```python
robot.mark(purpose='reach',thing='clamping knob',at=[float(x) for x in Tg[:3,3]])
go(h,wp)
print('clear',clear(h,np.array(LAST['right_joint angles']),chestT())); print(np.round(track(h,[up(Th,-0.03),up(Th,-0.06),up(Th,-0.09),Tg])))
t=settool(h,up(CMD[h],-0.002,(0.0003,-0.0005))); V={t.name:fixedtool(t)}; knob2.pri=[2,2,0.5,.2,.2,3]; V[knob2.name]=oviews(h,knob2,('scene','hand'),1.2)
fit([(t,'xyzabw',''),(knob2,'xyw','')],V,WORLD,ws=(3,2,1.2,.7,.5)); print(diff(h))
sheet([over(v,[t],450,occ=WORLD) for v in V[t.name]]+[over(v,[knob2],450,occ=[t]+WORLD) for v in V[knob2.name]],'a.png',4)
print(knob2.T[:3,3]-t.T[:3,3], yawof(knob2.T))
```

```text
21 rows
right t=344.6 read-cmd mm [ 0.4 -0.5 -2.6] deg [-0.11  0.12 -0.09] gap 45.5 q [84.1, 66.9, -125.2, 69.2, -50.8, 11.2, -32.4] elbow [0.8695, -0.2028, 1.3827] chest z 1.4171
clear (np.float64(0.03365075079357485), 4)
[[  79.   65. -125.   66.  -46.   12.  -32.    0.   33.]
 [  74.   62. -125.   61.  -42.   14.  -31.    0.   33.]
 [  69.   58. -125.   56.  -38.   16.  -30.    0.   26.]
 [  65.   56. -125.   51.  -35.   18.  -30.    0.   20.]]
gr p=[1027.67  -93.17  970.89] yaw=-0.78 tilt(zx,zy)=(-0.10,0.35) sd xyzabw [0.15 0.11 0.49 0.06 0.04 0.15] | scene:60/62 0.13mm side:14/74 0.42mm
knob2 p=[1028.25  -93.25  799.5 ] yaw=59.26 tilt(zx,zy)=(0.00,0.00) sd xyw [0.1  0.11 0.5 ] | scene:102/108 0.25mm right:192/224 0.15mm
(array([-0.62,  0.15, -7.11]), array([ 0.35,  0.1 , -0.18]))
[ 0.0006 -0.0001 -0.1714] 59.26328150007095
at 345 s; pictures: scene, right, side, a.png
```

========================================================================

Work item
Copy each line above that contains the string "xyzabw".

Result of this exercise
fit([(t,'xyzabw',''),(knob2,'xyw','')],V,WORLD,ws=(3,2,1.2,.7,.5)); print(diff(h))
gr p=[1027.67  -93.17  970.89] yaw=-0.78 tilt(zx,zy)=(-0.10,0.35) sd xyzabw [0.15 0.11 0.49 0.06 0.04 0.15] | scene:60/62 0.13mm side:14/74 0.42mm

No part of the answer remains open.